Глава III
Глотая рвущийся из горла крик, Гарри распахнул глаза и не сразу понял, где он.
Когда в темноте постепенно начали проявляться очертания предметов, он сообразил, что стоит в каком-то смутно знакомом коридоре с огромными мрачными портретами на стенах. Тусклый свет растущей луны выхватывал из темноты расшитые рукава и высокие воротники, книги, шпаги, веера.
Гарри глубоко вздохнул и разжал пальцы, намертво стиснувшие деревянную стенную панель. Он был в пижаме и без очков, ночью, посреди коридора. Как он здесь оказался, он не помнил. Но это его не особенно и интересовало. «Так это был только сон. Только сон…»
Он постоял еще немного, держась за стену – и вдруг понял, что не только боится сделать следующий шаг, но и попросту не знает, куда идти. Дом и днем казался ему огромным и запутанным, а ночью едва знакомые коридоры и комнаты и вовсе превращались в бесконечный лабиринт. Гарри мельком удивился тому, как умудрился попасть сюда, не сломав на лестнице шею.
Он осторожно повернул за угол. Впереди из-под двери выбивался тонкий луч света, и мальчика немедленно окатило волной паники. «Кому среди ночи может понадобиться свет в этом глухом углу?»
Медленно, как будто сон еще не кончился, Гарри двинулся вперед. Странно, что на него никто до сих пор не набросился. До двери, из-под которой сочился свет, оставалось несколько шагов. Всего несколько шагов – и кошмар закончится.
А что, если там …
Все внутри как будто заледенело. Чувствуя, что волна паники снова вот-вот захлестнет его с головой, Гарри поспешно толкнул дверь.
Сириус, читавший что-то при свечах, поднял голову на звук.
- Гарри? Ты почему не спишь?
- Я… - Гарри как одурманенный сделал к нему несколько шагов. – Мне…
В горле встал комок. Глупость, опять несусветная глупость. Ну конечно, он ведь знал, что крестный почти никогда не спит – отвык в Азкабане.

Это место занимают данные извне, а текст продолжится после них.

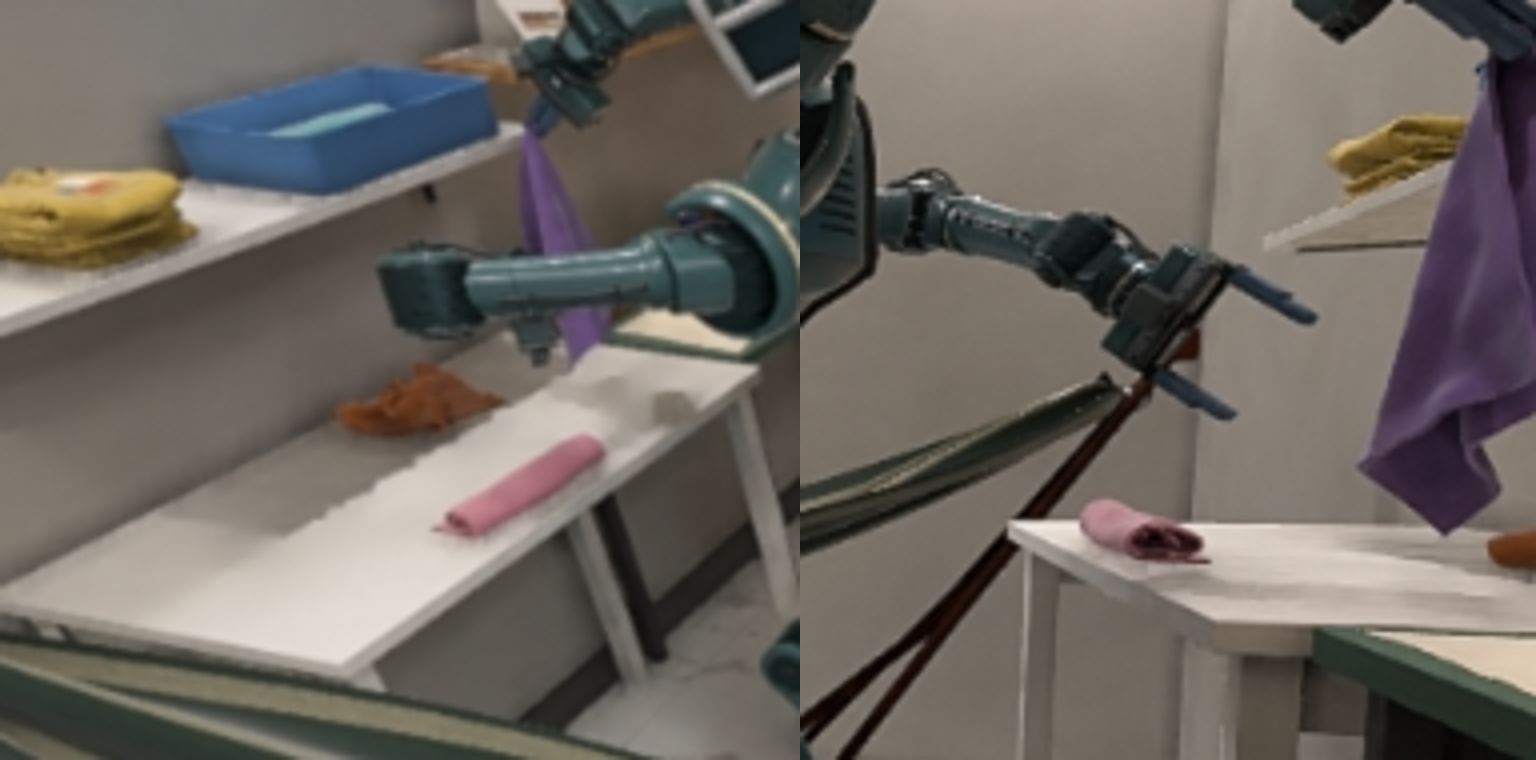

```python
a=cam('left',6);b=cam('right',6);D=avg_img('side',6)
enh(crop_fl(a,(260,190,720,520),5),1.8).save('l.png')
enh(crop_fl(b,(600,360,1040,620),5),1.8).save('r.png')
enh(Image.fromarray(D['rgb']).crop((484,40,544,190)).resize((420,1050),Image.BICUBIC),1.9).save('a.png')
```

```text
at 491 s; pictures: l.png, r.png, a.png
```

В шафранно освещенной уютной комнате его страхи показались жалкими и нелепыми. Давным-давно, когда им с Дадли было по семь лет, кузен запер его в подвале. Гарри не знал, сколько просидел в сыром пахнущем землей мраке, съежившись, боясь шевельнуться – если не шевельнешься, оно тебя не тронет – но потом дверь распахнулась, и тетя Петуния, раздраженно хлопнув по выключателю, велела Гарри немедленно идти наверх и не морочить ей голову. Гарри помнил, какая невероятная перемена произошла с подвалом, когда из-под потолка разлился резкий голубоватый свет – то, что в темноте казалось оскаленными черепами и детскими трупиками, стало банками компота и тюками белья. Зловещая тайна обернулась пустышкой. Облегчение смешалось с нестерпимым жгучим стыдом.
Так же, как сейчас.
Мысли заметались в голове перепуганными зайцами – надо что-то сказать, ужасно неловко, надо придумать оправдание, скорее, скорее…

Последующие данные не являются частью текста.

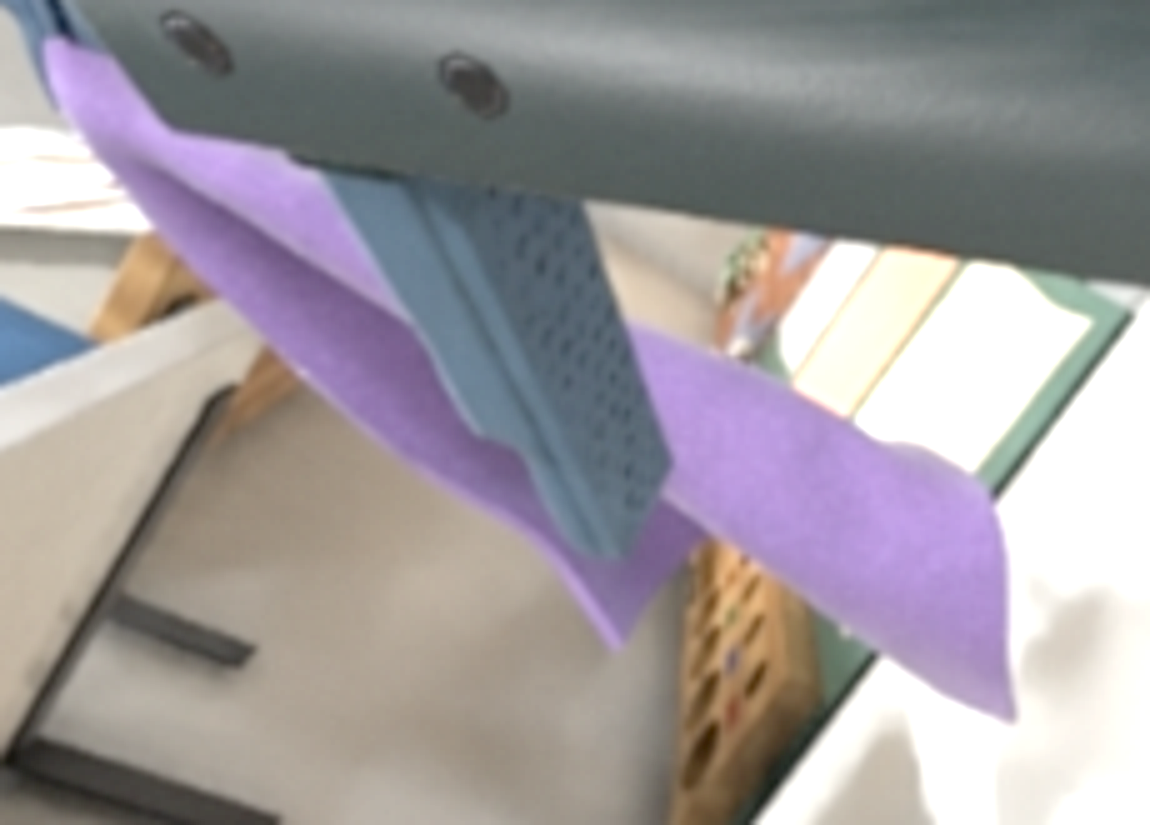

Но пока он пытался найти выход, Сириус поднялся ему навстречу и сделал то, что сделал бы любой человек, к которому среди ночи ворвалось испуганное, в кое-как застегнутой пижаме дитя – обнял Гарри и погладил по голове.
Мальчик замер. Все мысли разом улетучились, в голове стало пусто и гулко. Внутри как будто натянулась тонкая дрожащая пленка, и Гарри с ужасом почувствовал, что вот-вот заплачет.
- Плохой сон? – раздался спокойный голос крестного.
Мальчик хотел что-то сказать, но только судорожно всхлипнул. Голос внезапно перестал слушаться. От Сириуса волнами расходилось успокаивающее тепло. Гарри почувствовал, как лед внутри тает и разливается. Казалось бы, какой смысл плакать теперь, когда все позади, - но удержаться он не мог. "Какой стыд… Только бы Сириус не заметил…"
- Не вещий тебе был сон?
Гарри замотал головой, наклоняясь к плечу Блэка, пряча глаза – но крестный отстранил его, чтобы заглянуть в лицо. Гарри сдвинул брови и в отчаянии уставился на два темных пятнышка, оставшихся на светлой рубашке Сириуса там, где он прижался к ней лицом.
- Шрам болит?
Снова судорожное движение головой. Гарри бил озноб, каждая жилочка дрожала мелкой дрожью. «Как бумажный стакан, до краев налитый холодной газировкой». Он опустил голову и попытался глубоко и ровно дышать. Не помогло. Горло перехватывало.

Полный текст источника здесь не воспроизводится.